Monday, April 21, 2014
Pictured above is one of the very helpful reports my blog receives from my exclusive partnership with Google. It shows my pageviews by country. I'm not going to say if it's daily, weekly, yearly, or all time. But it's one of those.
I happen to be in the United States, so of course I'm heartened that most of my pageviews are from home. This is the audience I frankly prefer, since most of them know English and are not located so far away as to be mucho foreign. As an aside, I'd like there to be a few United Kingdom visitors for the same reason, instead of all these other screwball places. But you know what they say about begging and choosing.
Still, look at what I'm dealing with! Canada, a measly 8? I can see France coming in at 11; I never speak Canadian, but once in a while I use French, like raison d'etre and savoir faire, so they like to see that. Turkey, I don't get, probably something to do with my Thanksgiving posts. Then there's the complete inscrutability of the others, excluding Germany, since I do on occasion say something about the war. Then Taiwan! Russia! China! Give me a break. All that's crazy, but the very craziest is Ukraine coming in just after the United States! It's the rabbit and hare all over; if America slept a mere 20 minutes, Ukraine would pass us and win!
My actual theory on what's going on sounds very dark, I know, even conspiratorial, but I'm going to say it anyway. Who's more into hacking, gambling, the black market, the sale of body parts, bootlegging, illicit drugs, and dropping out in the 8th grade than these countries? Over there, if you live to be 5 you've beaten the odds. So they're doing something with otherwise neglected websites like mine. Let's say it's like this: I have zero contact with any of them, making my blog the perfect decider for bets. They could look up a post, deciding that X number of characters from a particular line settles something. Web blackjack, roulette, vault combinations, longitudes and latitudes for mumble-peg tournaments, etc.

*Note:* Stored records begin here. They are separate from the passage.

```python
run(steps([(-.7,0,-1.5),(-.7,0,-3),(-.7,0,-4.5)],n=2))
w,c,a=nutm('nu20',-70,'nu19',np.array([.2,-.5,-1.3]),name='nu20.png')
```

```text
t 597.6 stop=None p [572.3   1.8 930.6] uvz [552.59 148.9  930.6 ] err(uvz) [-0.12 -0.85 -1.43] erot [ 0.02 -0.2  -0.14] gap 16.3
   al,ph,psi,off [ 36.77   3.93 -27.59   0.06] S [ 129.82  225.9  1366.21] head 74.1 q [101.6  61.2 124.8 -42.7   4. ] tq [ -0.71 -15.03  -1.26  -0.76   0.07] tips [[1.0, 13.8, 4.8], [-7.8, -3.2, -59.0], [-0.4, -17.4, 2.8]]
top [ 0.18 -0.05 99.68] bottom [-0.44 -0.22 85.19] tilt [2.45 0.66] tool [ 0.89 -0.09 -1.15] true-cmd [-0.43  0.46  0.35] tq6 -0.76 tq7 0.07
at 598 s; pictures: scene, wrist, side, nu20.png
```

Going through the possibilities, I'm halfway afraid to ever quit writing. They might set my house on fire. And with global warming and a foolish thatch roof, that's nothing to joke about. I sometimes don't blog for a week at a time, then I get nervous I'm going to see a foreign head pop up on my screen making threats in a tongue I don't understand ... But I would understand the finger cocked like a gun. ... It's scary, the freaking Ukraine!?
If any Ukraine-ites do contact me, I'll try my best to mollify them, such as expressing solidarity with them against Putin, if that's how they swing. Solidarity with Putin if otherwise. Maybe they'll comment on my blog what they might otherwise tweet if Twitter goes down and they need a functioning outlet. For example, I'll say, "Ukraine, how are things?" They'll say, "Could be better," "There's shortages," or, "Tell your NRA patriots, send ammo."

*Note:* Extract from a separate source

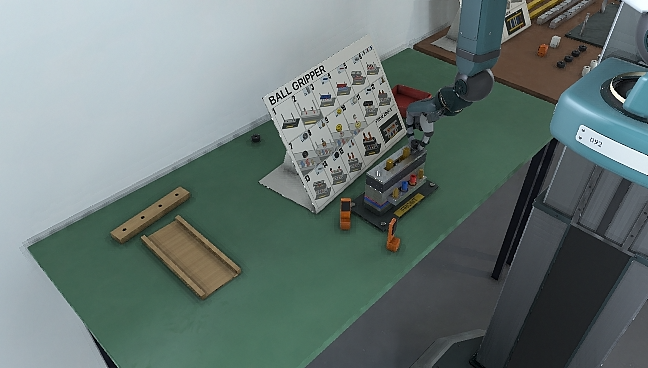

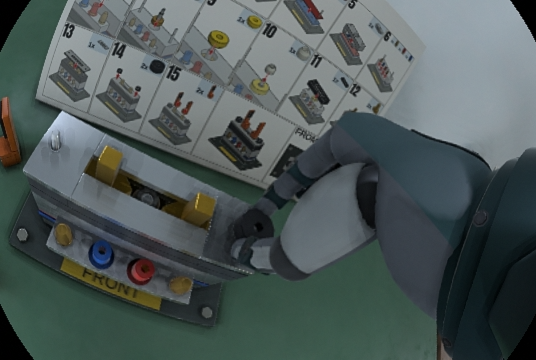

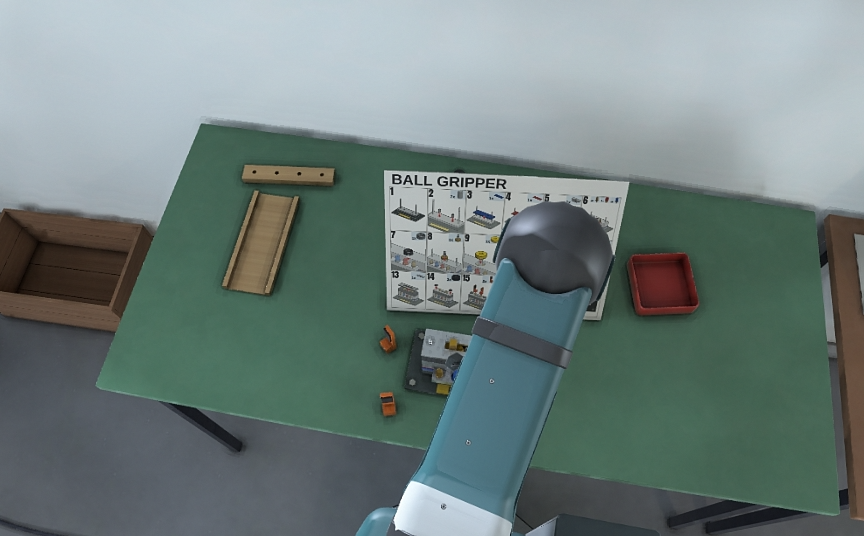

That's important stuff, making it critical -- essential -- that I keep posting. I'm sure one of them is thinking right now, "There are shortages. For example, Putin has a short fuse, and who knows what else? He's willing to show his upper half, why not the lower?"
I'd absolutely love to get a tribute like so: "We need more Grandma Slump posts. It's the only thing that gets us through these tough nights. What with the Army rock 'n' rolling all night and partying every day." That's vivid, a slice of life under siege, and a decent compliment for me.
I think I've about got this light bulb hoarding thing whipped. At the present moment, barring looters and greedy relatives, I have enough light bulbs to last me ... forever ... using them at a typical rate of three a week, not accounting for decreased longevity of said bulbs with the passing of time. I've never seen an expiration date on a light bulb pack.
For any fellow Ayn Rand fans out there, you might say I've gone Full Galt when it comes to light bulbs. I've cornered as much of the market as I need, and I'll be stingy with my stash. The only way I'll even think of disposing of any is if, say, blackberry jelly, which I love, is suddenly in short supply and there's a fellow Galter with a warehouse full of jars. Or, say, they come up with an iPhone battery that miraculously breaks the hour barrier.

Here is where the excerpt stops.